The Canadian government decided to convert Lady Nelson to a hospital ship to bring home Canadian wounded. Canadians had previously been sent home for treatment on British hospital ships, but as casualties mounted from fighting in North Africa, the British asked Canada to provide its own hospital ships.
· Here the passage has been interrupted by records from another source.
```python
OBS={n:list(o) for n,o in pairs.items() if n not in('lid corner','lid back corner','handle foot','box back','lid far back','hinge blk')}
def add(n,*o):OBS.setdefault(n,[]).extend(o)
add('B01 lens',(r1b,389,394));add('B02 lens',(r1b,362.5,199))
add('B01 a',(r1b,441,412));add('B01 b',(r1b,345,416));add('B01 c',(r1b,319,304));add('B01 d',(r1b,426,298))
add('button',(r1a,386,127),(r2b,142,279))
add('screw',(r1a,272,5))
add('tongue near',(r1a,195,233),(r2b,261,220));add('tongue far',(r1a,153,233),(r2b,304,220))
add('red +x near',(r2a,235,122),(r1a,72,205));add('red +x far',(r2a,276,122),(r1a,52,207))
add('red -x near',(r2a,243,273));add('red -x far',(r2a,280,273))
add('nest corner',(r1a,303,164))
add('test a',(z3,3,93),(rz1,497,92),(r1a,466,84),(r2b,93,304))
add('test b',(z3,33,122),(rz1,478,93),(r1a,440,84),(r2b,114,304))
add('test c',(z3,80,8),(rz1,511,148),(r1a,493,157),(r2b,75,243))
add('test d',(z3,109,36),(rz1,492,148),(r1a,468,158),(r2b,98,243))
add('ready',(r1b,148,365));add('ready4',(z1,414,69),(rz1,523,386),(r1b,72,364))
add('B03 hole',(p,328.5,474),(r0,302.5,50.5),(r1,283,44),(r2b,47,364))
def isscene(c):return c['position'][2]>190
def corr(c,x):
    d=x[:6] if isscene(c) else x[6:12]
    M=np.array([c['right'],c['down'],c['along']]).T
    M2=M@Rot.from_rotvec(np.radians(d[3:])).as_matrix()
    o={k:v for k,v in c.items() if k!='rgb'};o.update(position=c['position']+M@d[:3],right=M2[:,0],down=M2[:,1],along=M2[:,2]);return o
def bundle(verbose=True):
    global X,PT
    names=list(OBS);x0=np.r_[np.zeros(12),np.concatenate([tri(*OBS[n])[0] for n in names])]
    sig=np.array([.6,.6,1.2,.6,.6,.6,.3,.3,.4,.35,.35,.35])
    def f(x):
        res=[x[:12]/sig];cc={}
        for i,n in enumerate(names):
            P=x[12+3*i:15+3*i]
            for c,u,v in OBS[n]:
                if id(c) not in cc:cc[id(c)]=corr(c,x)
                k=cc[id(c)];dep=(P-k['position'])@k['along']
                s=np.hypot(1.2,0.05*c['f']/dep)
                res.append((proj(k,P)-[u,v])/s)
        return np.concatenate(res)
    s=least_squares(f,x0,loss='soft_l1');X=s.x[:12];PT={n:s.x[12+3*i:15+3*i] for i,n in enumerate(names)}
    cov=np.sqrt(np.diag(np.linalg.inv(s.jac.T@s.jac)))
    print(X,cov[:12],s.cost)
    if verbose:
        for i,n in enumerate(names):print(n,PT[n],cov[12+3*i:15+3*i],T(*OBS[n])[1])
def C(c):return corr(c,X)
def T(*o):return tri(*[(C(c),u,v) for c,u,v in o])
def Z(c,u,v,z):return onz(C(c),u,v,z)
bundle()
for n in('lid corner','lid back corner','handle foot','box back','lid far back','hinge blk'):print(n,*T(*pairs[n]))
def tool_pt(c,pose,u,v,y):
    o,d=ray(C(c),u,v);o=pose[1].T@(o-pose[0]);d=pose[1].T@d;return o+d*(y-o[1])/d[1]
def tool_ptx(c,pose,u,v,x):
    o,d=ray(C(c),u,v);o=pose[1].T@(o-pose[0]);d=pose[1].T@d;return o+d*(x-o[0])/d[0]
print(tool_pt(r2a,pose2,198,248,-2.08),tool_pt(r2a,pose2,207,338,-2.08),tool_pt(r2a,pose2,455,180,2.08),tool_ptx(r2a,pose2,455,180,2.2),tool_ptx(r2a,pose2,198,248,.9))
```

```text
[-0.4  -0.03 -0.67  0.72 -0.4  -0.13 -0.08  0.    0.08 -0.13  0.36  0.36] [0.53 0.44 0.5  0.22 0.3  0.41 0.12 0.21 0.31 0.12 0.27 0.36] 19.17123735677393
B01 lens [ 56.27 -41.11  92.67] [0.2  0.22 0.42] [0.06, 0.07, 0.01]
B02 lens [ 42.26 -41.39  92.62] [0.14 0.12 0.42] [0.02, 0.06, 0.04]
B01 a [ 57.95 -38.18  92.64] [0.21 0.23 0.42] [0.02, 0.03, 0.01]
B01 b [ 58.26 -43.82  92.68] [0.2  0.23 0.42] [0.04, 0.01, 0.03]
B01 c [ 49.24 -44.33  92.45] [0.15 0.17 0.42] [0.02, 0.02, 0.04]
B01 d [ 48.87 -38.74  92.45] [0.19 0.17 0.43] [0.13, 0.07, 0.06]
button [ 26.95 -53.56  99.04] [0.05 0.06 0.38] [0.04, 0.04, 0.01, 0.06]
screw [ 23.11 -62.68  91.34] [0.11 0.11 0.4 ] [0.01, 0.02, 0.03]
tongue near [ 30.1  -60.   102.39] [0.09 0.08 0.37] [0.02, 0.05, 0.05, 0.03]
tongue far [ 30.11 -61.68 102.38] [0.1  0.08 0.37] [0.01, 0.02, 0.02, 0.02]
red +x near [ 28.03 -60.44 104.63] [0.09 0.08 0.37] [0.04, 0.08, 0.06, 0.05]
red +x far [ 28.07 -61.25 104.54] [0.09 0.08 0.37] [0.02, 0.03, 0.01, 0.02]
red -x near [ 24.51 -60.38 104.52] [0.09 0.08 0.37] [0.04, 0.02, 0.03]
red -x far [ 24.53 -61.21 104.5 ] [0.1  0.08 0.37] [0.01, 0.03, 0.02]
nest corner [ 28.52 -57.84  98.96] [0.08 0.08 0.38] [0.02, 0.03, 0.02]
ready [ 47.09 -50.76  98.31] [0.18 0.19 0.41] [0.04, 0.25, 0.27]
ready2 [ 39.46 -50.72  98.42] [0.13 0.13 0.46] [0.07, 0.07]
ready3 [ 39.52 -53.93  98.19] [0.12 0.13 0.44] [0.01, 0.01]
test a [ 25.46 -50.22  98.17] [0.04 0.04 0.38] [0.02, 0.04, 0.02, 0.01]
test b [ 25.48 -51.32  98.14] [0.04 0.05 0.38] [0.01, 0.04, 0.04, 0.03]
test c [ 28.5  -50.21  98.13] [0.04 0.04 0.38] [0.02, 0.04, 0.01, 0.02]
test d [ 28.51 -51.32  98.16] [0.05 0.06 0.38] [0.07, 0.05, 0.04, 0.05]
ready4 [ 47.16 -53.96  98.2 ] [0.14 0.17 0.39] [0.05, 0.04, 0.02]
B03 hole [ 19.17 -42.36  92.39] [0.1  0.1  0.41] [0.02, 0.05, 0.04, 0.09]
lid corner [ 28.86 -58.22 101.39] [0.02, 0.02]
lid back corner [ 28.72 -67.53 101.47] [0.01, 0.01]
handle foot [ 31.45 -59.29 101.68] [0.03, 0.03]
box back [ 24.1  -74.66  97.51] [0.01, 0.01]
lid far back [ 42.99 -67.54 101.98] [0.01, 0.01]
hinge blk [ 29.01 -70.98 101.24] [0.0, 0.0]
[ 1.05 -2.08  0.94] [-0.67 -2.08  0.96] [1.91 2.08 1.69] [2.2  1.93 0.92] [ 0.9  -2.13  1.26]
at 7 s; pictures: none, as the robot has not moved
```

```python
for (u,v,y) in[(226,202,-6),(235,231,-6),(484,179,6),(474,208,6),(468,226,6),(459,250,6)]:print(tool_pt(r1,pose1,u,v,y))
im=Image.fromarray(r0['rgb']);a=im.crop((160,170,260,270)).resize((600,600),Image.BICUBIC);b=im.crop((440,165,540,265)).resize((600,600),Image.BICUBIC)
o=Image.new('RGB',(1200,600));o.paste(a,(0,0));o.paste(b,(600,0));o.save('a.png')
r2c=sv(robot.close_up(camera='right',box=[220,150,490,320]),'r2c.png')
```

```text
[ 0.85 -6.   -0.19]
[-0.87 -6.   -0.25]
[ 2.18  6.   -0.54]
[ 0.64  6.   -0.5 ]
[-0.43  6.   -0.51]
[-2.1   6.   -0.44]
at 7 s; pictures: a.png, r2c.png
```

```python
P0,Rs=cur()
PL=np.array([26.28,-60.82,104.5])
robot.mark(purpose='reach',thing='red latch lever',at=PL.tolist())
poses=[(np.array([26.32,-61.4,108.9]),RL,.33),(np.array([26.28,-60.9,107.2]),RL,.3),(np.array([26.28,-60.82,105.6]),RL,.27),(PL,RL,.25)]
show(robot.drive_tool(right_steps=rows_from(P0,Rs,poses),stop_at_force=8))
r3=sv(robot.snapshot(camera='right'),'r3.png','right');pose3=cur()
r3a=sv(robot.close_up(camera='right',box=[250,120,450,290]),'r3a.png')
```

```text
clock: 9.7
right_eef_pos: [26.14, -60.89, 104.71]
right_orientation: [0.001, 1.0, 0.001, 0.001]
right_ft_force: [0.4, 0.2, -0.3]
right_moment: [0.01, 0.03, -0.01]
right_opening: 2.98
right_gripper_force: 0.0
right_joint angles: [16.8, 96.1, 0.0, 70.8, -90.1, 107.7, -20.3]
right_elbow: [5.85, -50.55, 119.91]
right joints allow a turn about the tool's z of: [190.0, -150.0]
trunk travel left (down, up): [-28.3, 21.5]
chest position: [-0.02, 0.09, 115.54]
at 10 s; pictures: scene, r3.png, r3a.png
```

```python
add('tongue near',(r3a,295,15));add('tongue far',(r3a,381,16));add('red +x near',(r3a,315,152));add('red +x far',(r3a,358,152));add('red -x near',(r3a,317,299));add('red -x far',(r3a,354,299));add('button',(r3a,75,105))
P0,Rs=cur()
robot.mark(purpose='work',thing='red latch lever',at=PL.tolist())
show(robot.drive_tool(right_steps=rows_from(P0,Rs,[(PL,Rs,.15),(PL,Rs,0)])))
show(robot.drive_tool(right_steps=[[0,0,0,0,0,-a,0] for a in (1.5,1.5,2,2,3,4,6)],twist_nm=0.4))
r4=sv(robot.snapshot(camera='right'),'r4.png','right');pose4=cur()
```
Although informally called HMCS or HMCHS Lady Nelson by her crew, she remained owned by Canadian National Steamships, under charter by the Canadian Department of National Defence and retained a civilian crew of 75 from the Canadian Merchant Navy and 100 medical staff from the Canadian Army. Completed as a hospital ship in April 1943, Lady Nelson had an operating theatre, x-ray machine and wards for 515 men. A special medical embarkation unit was created at Pier 21 in Halifax to unload patients and transfer and escort them on hospital trains which took the wounded to hospitals across Canada. As a hospital ship, Lady Nelson made 30 crossings of the Atlantic and brought 25,000 wounded Canadians home. When fighting ended in Europe in June 1945, Lady Nelson was switched to returning Canadian soldiers and war brides.

==Postwar==
Lady Nelson returned to civilian duties in 1946, the only Lady boat, along with Lady Rodney, to survive the war. However declining passenger traffic due to air travel, high fuel consumption from the ship's turbine engines and rising labour costs made the Lady boats too expensive to run. It was decided to replace the two Lady boats with motor vessels with smaller passenger capacity in 1951. In 1952 Lady Nelson and Lady Rodney were sold to Egyptian owners for $750,000. After being refitted at Alexandria and then renamed, they were used to carry passengers in the Mediterranean and Red Seas. Under her new owner, the Khedivial Mail line, Lady Nelson was renamed Gumhuryat Misr, later becoming Alwadi in 1960 until she was scrapped in 1968.

==Legacy==
A large model of the ship in hospital colours is displayed at the Canadian Museum of Immigration at Pier 21 in Halifax at the terminal where Lady Nelson operated for most of her career. A short street at CFB Halifax is named Lady Nelson Road in her honour. The Naval Museum of Halifax owns a 1944 painting by Wilfred Leonard Whitern of Lady Nelson and her original hospital ship flags which are displayed in the Stadacona Health Centre at CFB Halifax. Lady Nelson is also the subject of two paintings in the war art collection of the Canadian War Museum in Ottawa.